Строительство завода было еще далеко не закончено, а уже несколько цехов начали работать. Из Москвы требовали к маю наладить массовое производство снарядов, в августе приступить к сборке танков из доставляемых с Урала деталей, а в ноябре выпускать танки, полностью сделанные на заводе. В связи с этим строительство завода велось комплексным методом. Одновременно возводили стены здания и делали фундаменты для станков. Клали потолочные перекрытия, настилали крышу и монтировали станки.

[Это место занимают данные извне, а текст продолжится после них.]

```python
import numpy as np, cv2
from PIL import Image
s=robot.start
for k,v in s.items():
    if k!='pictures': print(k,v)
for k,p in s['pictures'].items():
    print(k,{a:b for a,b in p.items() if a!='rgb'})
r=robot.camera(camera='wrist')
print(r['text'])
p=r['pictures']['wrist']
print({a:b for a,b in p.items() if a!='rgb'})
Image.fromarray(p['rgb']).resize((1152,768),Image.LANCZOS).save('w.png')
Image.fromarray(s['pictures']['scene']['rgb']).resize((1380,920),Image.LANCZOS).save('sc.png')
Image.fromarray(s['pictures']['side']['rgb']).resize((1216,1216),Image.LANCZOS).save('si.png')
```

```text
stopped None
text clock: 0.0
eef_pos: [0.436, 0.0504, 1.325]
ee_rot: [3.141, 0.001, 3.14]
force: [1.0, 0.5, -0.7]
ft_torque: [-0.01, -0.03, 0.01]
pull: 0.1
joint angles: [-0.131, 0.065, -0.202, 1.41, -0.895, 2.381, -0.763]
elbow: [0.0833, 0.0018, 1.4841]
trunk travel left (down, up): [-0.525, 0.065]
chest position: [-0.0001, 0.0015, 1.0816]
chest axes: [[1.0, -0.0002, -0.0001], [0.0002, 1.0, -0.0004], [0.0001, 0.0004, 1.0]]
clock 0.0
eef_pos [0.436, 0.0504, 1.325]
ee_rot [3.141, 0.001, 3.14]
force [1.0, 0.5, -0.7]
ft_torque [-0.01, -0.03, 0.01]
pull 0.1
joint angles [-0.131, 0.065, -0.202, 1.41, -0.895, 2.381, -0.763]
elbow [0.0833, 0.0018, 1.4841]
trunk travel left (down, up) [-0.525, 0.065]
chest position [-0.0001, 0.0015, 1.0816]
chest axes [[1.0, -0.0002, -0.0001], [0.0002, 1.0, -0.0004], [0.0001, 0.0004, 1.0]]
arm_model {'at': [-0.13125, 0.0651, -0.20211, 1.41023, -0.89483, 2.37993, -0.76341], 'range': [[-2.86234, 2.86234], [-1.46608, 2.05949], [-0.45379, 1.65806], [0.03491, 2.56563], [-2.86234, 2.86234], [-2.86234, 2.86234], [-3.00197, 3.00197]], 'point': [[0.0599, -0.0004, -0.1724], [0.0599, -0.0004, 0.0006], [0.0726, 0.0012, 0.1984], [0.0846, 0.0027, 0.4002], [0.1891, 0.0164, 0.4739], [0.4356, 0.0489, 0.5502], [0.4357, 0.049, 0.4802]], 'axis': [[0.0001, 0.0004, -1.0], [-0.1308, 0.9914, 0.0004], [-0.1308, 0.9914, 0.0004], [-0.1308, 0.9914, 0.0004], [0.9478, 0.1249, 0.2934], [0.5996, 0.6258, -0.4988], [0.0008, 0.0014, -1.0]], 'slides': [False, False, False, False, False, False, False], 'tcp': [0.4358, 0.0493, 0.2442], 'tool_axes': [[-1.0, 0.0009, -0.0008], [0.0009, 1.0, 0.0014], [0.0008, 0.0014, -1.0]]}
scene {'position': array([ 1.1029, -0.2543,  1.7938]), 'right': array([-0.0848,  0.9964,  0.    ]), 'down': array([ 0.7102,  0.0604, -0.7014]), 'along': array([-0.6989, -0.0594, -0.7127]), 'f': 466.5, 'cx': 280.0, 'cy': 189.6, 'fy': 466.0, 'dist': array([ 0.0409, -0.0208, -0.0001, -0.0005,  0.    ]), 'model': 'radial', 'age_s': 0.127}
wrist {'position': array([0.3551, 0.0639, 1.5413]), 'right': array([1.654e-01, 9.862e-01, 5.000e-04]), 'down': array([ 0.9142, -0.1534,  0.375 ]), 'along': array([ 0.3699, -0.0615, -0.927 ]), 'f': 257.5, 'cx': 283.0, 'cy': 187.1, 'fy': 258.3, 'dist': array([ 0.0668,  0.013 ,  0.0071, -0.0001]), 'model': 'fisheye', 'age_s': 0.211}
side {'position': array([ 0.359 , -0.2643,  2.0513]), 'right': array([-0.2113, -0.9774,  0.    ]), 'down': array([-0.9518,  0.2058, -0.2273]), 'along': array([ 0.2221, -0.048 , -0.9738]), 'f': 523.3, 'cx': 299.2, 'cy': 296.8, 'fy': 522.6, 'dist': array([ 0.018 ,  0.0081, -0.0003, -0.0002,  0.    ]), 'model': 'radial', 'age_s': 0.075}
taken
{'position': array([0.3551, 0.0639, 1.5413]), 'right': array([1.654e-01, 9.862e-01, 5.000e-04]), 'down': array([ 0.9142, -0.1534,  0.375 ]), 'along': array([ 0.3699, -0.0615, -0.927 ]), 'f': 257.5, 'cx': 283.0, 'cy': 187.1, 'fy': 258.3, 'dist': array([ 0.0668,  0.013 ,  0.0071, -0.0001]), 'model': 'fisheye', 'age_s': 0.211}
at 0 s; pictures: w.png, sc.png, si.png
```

Когда наступил новый год, часть главного здания уже подводилась под крышу. Строителям казалось, что теперь будет полегче, но в действительности стало тяжелее. Надо было продолжать стройку в том же темпе и одновременно развертывать само производство. Рабочих рук для этого на заводе не хватало.
День был субботний, и работницы – мужчин на заводской стройке было очень мало – длинной вереницей потянулись по белоснежной тропе к Княжину. Каждая из них спешила домой после недельного отсутствия. Чтобы не делать ежедневно больших расстояний, они зимой жили всю неделю в бараках завода.
Как только Нина Николаевна пришла домой, она, не садясь за стол, тут же послала Аграфену Игнатьевну с запиской к председателю колхоза. Парторг завода поручил ей снова поговорить с колхозниками о вербовке их на завод, и Нина Николаевна просила собрать сход. Пока Аграфена Игнатьевна отсутствовала, она вытащила из печки приятно пахнущие едой чугунки и, не накрывая на стол, села обедать. Все ей казалось вкусным: и постные серые щи, и хлеб из черной муки пополам с картошкой, и запеченный картофель, чуть сбрызнутый конопляным маслом.
За едой Нина Николаевна вдруг заметила в полумраке две зеленые развесистые ветви, обвивающие иконы. Она подошла с коптилкой поближе к образам, пощупала колкие ветви и увидела среди них маленькую иконку «Вера, Надежда, Любовь и их мать София», а рядом бумажный образок святого Юрия.